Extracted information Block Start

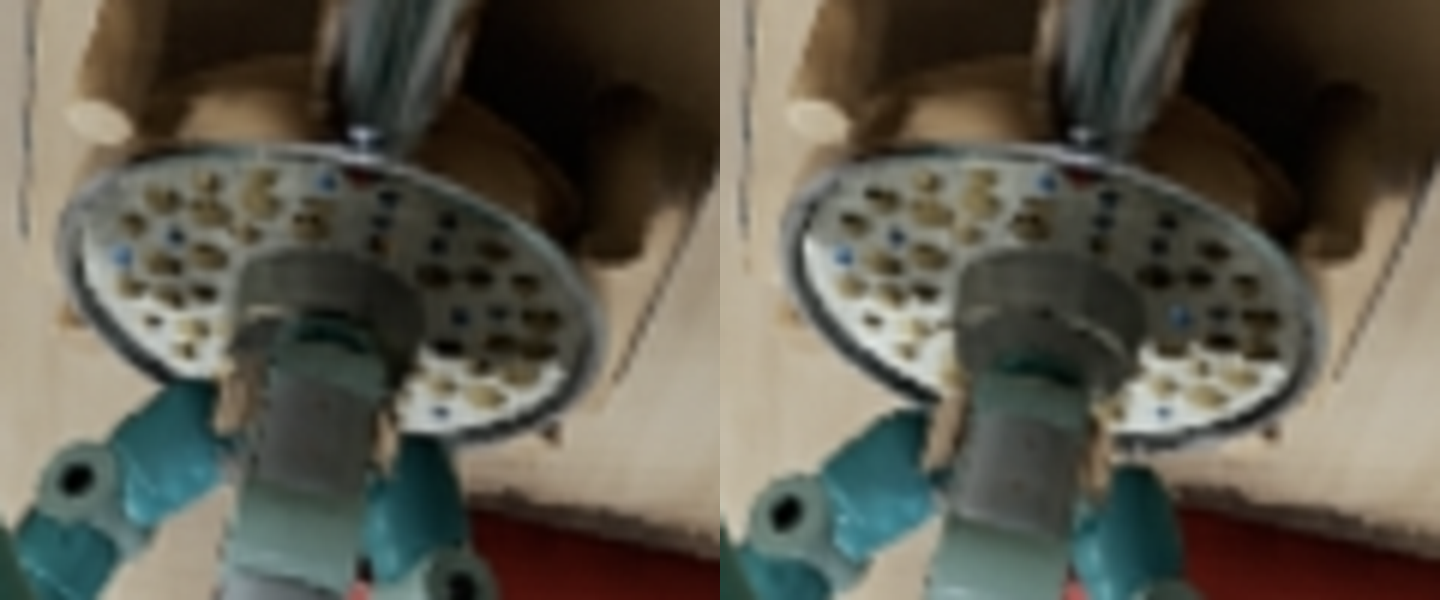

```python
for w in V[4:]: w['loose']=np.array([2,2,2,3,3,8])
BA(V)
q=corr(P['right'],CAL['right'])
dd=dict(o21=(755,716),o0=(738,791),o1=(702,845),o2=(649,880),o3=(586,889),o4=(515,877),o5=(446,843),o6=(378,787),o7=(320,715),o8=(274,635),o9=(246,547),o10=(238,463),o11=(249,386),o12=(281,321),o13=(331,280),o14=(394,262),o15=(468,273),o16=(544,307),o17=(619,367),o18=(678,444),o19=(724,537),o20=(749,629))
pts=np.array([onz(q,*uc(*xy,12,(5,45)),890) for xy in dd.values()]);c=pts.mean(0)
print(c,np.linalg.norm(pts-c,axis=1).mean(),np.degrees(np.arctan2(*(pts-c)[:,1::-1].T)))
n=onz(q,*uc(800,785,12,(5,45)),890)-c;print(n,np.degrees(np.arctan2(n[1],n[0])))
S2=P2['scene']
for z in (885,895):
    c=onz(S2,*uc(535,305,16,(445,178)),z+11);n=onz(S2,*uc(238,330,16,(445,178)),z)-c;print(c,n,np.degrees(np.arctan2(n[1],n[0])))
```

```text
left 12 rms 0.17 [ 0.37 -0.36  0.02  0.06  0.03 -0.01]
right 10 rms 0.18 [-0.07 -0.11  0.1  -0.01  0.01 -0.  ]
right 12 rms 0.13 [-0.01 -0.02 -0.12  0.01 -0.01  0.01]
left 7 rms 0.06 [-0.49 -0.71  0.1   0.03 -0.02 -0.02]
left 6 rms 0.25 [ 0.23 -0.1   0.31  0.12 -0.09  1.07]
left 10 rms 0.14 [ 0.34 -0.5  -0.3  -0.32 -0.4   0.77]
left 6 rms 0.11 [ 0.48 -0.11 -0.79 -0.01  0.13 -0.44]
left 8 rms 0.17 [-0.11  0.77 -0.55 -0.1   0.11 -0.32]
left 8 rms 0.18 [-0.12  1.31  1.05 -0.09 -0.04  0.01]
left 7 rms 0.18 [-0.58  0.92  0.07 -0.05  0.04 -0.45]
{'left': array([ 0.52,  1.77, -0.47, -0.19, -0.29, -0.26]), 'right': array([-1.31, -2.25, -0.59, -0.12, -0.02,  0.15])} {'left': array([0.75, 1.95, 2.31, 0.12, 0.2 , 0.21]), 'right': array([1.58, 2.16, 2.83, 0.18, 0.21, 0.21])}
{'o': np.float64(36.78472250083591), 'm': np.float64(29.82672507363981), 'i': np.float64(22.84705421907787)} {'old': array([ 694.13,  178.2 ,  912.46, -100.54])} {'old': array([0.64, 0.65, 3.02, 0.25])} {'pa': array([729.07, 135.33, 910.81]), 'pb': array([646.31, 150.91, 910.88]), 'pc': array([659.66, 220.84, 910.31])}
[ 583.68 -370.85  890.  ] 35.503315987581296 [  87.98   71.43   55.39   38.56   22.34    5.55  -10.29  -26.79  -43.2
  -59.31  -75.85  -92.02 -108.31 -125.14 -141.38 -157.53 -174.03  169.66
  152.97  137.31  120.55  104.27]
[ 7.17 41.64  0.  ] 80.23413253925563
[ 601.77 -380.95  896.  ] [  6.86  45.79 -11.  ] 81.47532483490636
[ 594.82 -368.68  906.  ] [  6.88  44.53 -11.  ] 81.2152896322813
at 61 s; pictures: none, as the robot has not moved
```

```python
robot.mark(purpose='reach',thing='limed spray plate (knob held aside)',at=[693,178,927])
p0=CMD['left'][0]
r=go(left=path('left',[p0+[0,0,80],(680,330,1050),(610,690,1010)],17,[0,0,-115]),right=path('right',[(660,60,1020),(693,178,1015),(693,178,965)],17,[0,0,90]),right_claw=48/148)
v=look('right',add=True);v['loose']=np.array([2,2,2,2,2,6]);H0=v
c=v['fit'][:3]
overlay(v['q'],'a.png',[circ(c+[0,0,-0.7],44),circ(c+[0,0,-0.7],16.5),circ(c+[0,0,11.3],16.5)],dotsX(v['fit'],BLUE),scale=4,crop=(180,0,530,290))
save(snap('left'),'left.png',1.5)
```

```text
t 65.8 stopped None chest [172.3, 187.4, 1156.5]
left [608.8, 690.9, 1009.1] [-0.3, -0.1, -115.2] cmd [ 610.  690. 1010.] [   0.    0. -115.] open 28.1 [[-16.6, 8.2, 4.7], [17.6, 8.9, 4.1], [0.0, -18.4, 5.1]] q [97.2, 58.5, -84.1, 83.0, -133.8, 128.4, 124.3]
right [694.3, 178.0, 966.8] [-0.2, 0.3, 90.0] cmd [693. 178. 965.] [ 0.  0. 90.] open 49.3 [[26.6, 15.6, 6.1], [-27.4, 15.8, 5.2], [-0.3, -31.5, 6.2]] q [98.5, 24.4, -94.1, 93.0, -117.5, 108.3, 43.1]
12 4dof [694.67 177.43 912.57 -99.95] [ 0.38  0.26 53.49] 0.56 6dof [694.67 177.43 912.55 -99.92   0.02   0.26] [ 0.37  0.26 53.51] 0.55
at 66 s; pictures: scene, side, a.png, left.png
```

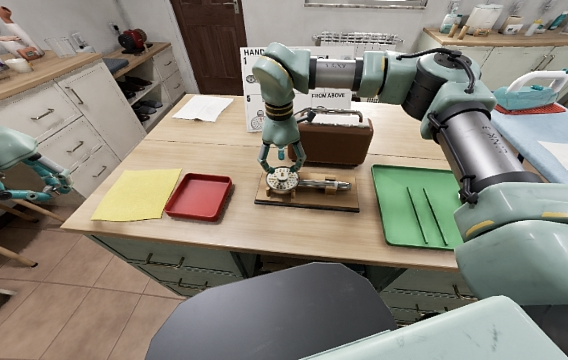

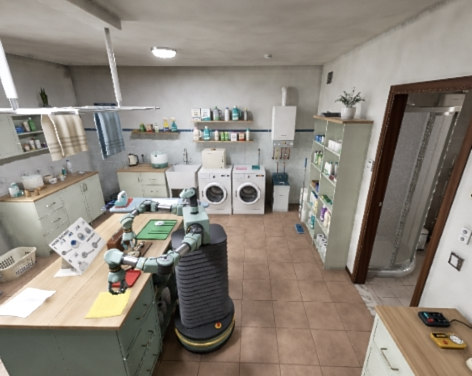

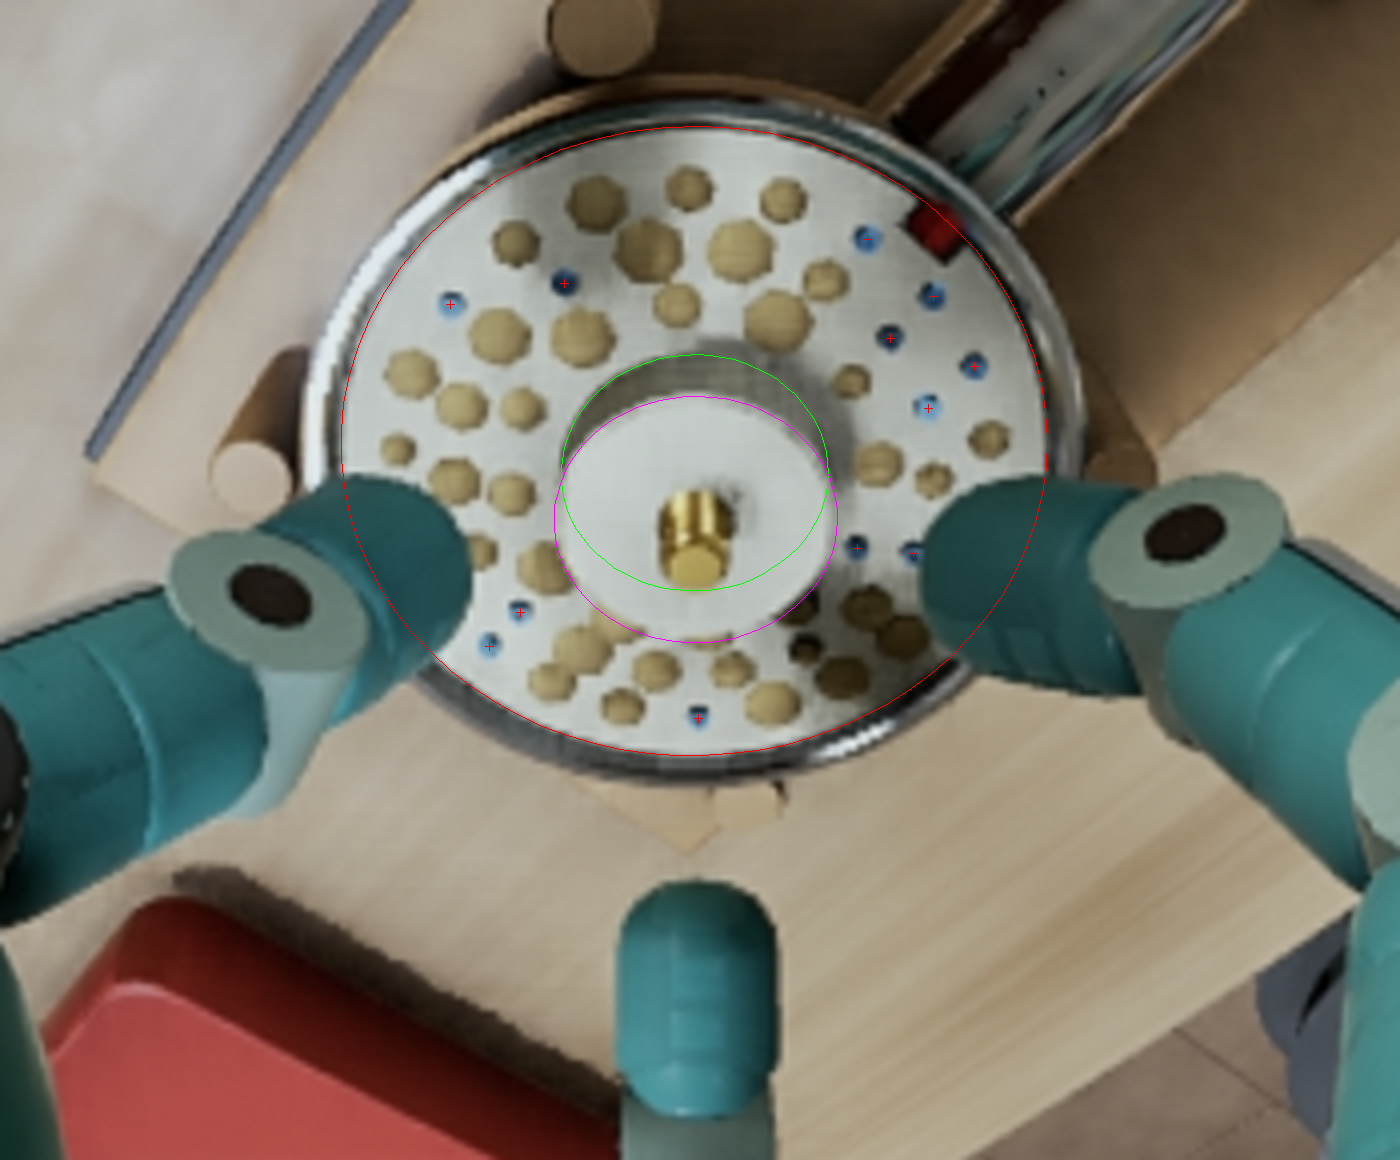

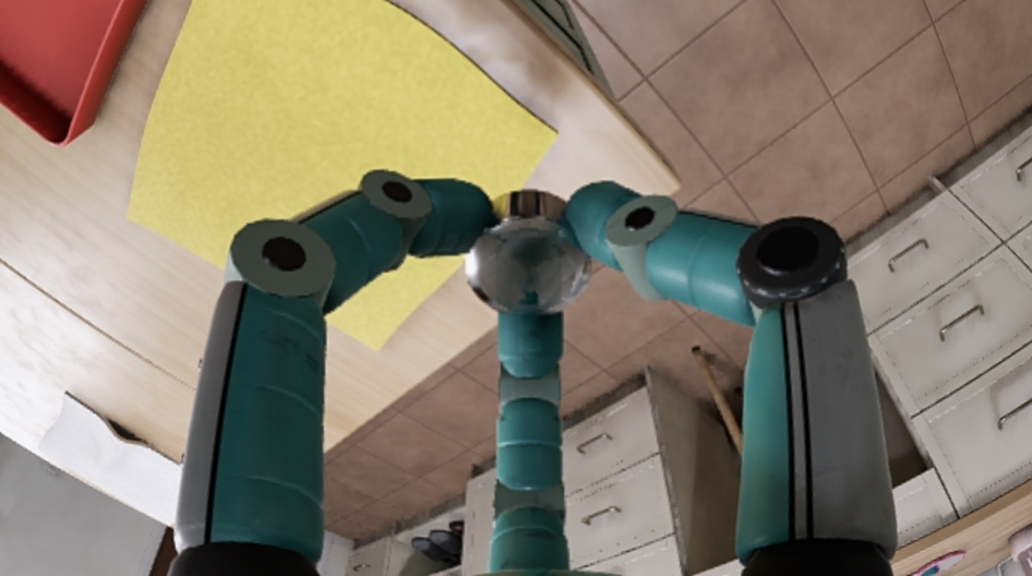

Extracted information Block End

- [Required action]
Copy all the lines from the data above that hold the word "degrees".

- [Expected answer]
print(c,np.linalg.norm(pts-c,axis=1).mean(),np.degrees(np.arctan2(*(pts-c)[:,1::-1].T)))
n=onz(q,*uc(800,785,12,(5,45)),890)-c;print(n,np.degrees(np.arctan2(n[1],n[0])))
    c=onz(S2,*uc(535,305,16,(445,178)),z+11);n=onz(S2,*uc(238,330,16,(445,178)),z)-c;print(c,n,np.degrees(np.arctan2(n[1],n[0])))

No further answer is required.